Prior to 1750, one of the most important geological thinkers was Niels Steensen (1638–1686), or Steno, a Danish anatomist and geologist. He established the principle of superposition, namely that sedimentary rock layers are deposited in a successive, essentially horizontal fashion, so that a lower stratum was deposited before the one above it. In his book Forerunner (1669), he expressed belief in a roughly 6,000-year-old earth and that fossil-bearing rock strata were deposited by Noah’s flood. Over the next century, several authors, including the English geologist John Woodward (1665–1722) and the German geologist Johann Lehmann (1719–1767), wrote books essentially reinforcing that view.

In the latter decades of the 18th century, some French and Italian geologists rejected the biblical account of the Flood and attributed the rock record to natural processes occurring over a long period of time. Several prominent Frenchmen also contributed to the idea of millions of years. The widely respected scientist Comte de Buffon (1707–1788) imagined in his book Epochs of Nature (1779) that the earth was once like a hot molten ball that had cooled to reach its present state over about 75,000 years (though his unpublished manuscript says about 3,000,000 years). The astronomer Pierre Laplace (1749–1827) proposed the nebular hypothesis in his Exposition of the System of the Universe (1796). This theory said that the solar system was once a hot, spinning gas cloud, that over long ages gradually cooled and condensed to form the planets. Jean Lamarck, a specialist in shell creatures, advocated a theory of biological evolution over long ages in his Philosophy of Zoology (1809).

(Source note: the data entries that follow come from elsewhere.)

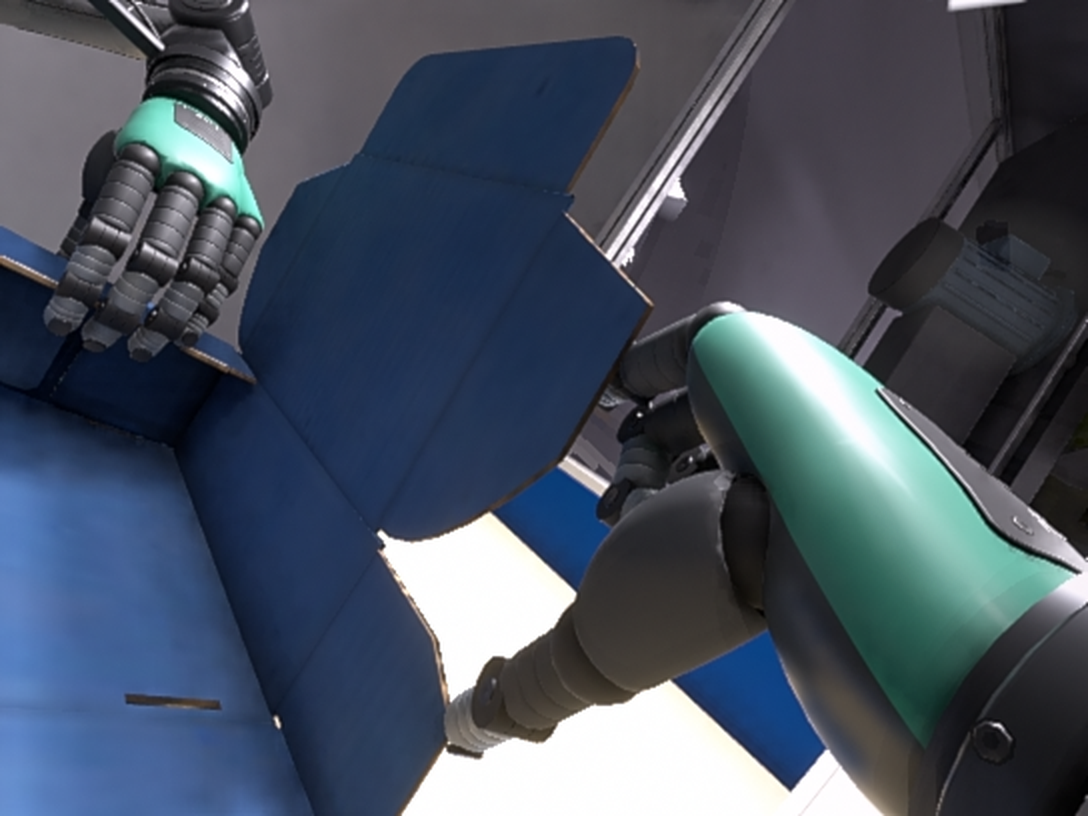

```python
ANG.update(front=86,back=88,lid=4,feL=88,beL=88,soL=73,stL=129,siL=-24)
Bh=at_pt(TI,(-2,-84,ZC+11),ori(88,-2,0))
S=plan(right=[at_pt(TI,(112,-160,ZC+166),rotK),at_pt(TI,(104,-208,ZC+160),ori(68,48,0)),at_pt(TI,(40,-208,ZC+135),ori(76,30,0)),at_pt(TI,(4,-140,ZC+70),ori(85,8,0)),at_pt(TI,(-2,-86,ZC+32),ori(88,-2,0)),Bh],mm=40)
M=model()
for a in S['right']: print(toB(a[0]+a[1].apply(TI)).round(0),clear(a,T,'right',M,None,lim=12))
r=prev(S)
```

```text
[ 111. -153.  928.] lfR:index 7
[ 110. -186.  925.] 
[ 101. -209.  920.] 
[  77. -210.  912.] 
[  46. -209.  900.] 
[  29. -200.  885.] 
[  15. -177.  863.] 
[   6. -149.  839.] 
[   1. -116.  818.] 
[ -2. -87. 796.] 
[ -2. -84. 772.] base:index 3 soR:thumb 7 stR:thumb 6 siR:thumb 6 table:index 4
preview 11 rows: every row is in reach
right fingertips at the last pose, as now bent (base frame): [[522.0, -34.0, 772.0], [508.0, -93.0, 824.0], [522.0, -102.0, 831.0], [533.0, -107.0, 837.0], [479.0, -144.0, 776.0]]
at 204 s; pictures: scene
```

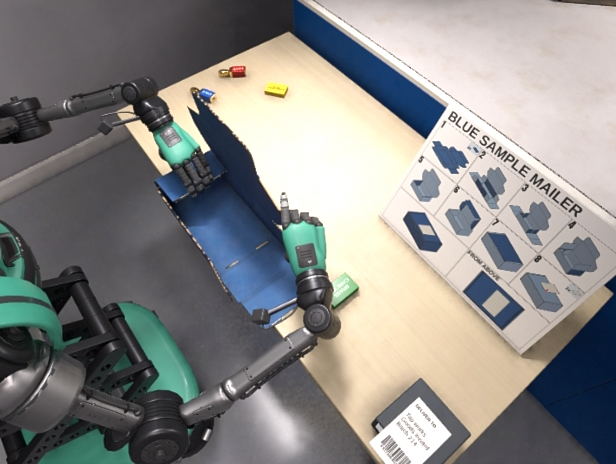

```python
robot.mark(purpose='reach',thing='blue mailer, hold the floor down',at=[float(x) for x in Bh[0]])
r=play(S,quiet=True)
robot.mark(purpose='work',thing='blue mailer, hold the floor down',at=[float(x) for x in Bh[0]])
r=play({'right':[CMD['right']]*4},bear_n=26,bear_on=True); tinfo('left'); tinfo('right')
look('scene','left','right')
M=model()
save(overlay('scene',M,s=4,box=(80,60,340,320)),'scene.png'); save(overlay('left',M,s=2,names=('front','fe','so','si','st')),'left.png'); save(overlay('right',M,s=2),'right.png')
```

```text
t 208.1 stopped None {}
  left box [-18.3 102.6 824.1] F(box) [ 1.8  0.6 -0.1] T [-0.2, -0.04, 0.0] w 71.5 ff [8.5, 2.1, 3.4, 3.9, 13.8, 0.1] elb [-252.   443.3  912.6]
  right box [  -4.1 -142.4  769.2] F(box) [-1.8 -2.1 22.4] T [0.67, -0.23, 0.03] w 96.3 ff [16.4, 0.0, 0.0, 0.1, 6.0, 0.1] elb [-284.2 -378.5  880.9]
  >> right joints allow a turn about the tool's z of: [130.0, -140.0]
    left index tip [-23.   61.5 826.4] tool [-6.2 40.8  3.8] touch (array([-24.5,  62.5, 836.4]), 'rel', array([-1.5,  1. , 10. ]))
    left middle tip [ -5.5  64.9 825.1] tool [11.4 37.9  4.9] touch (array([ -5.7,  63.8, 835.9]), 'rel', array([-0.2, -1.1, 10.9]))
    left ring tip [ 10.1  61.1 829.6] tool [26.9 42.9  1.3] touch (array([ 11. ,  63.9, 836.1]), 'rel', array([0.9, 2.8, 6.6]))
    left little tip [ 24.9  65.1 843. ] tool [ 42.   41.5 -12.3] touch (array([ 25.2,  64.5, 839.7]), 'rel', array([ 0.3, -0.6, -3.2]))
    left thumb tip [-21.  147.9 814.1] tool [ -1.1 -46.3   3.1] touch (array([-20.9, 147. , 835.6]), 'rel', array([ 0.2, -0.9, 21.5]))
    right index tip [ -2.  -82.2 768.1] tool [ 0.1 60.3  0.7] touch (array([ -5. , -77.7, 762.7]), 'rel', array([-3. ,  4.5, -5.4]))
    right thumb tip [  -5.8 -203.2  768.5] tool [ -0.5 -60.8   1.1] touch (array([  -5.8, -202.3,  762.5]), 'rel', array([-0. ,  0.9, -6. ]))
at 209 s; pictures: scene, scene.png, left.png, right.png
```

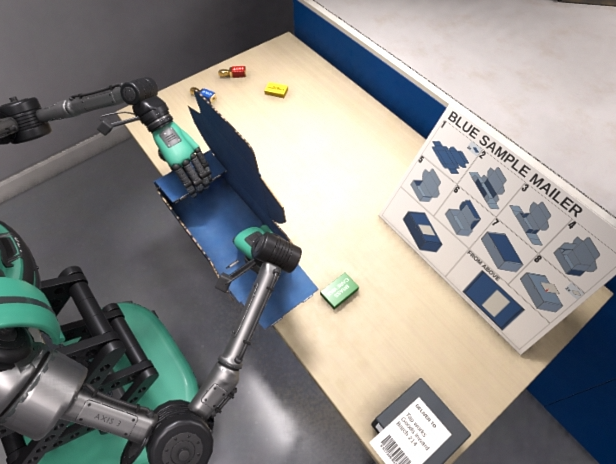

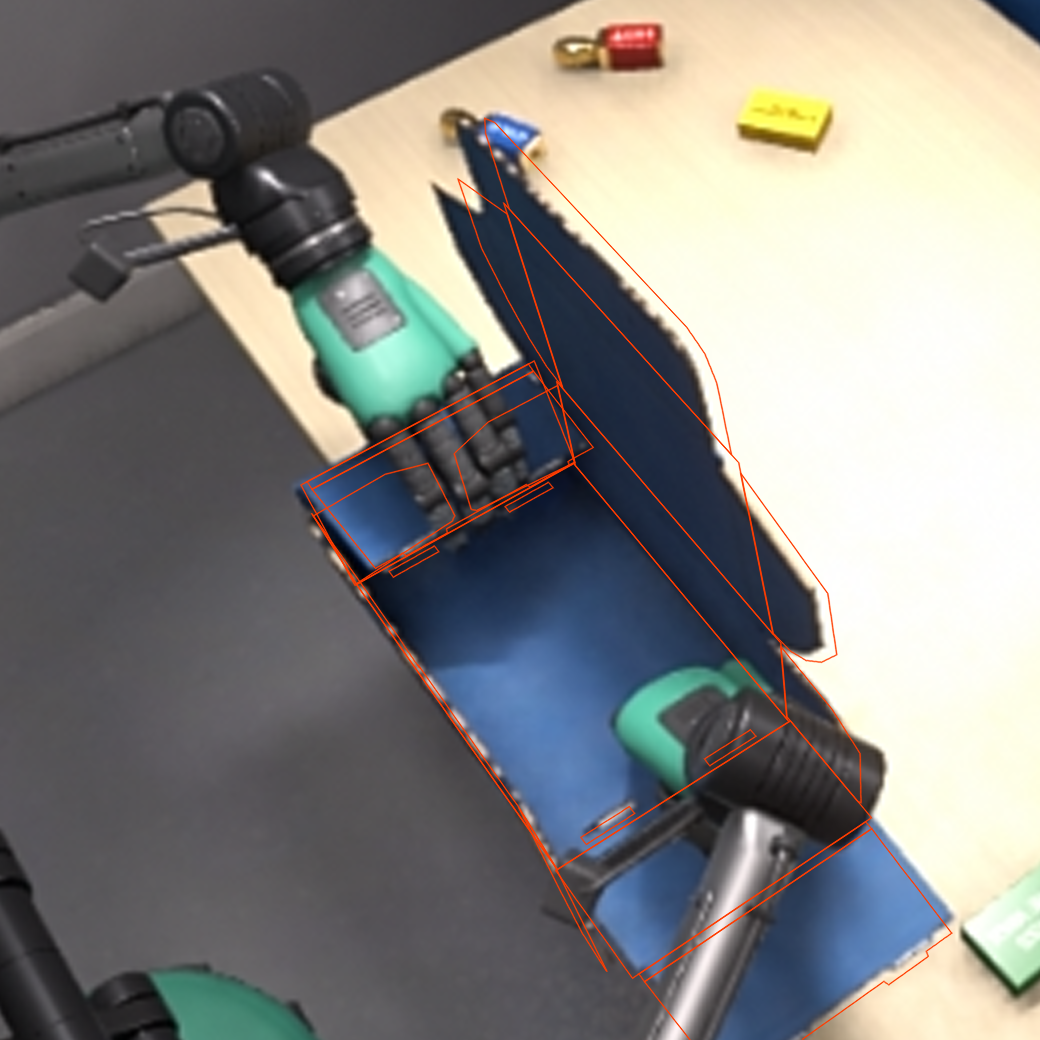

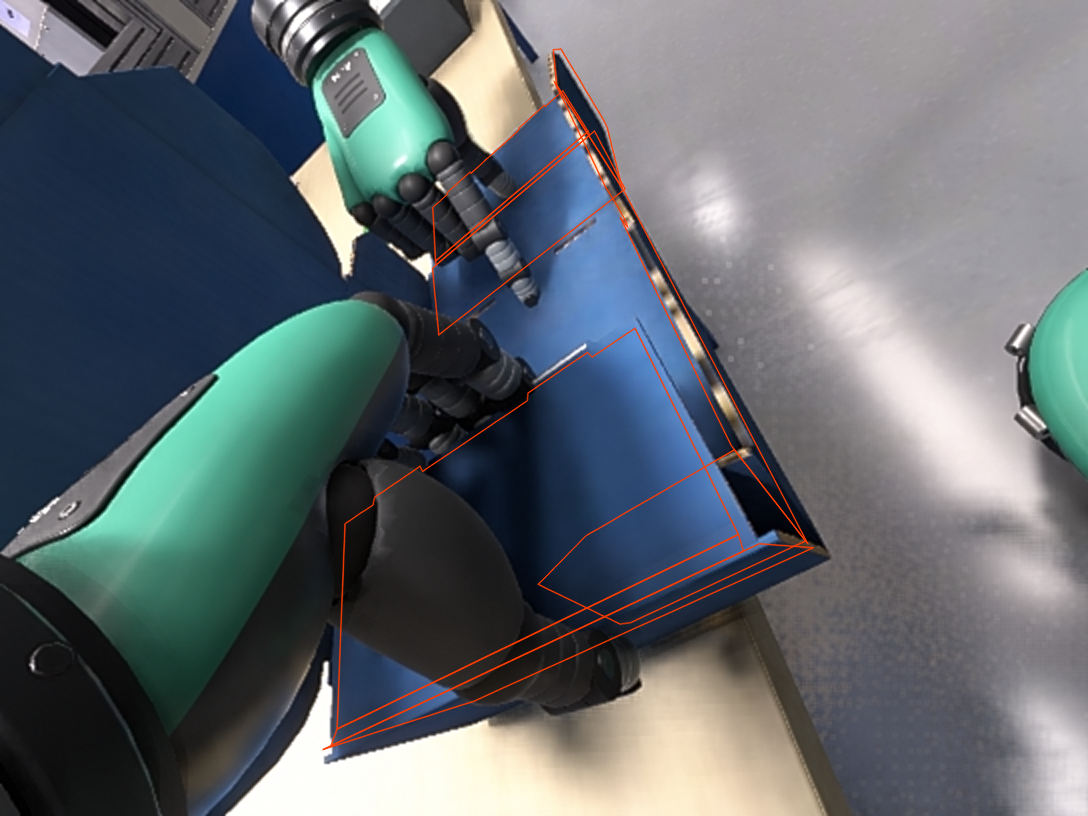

Abraham Werner (1749–1817) was a popular mineralogy professor in Germany. He believed that most of the crust of the earth had been precipitated chemically or mechanically by a slowly receding global ocean over the course of about a million years. It was an elegantly simple theory, but Werner failed to take into account the fossils in the rocks. This was a serious mistake, since the fossils tell much about when and how quickly the sediments were deposited and transformed into stone. Many of the greatest geologists of the 19th century were Werner’s students, who were impacted by his idea of a very long history for the earth.

In Scotland, James Hutton (1726–1797) was developing a different theory of earth history. He studied medicine at the university. After his studies, he took over the family farm for a while. But he soon discovered his real love: the study of the earth. In 1788 he published a journal article and in 1795 a book, both by the title Theory of the Earth. He proposed that the continents were being slowly eroded into the oceans. Those sediments were gradually hardened by the internal heat of the earth and then raised by convulsions to become new landmasses that would later be eroded into the oceans, hardened, and elevated. So in his view, earth history was cyclical, and he stated that he could find no evidence of a beginning in the rock record, making earth history indefinitely long.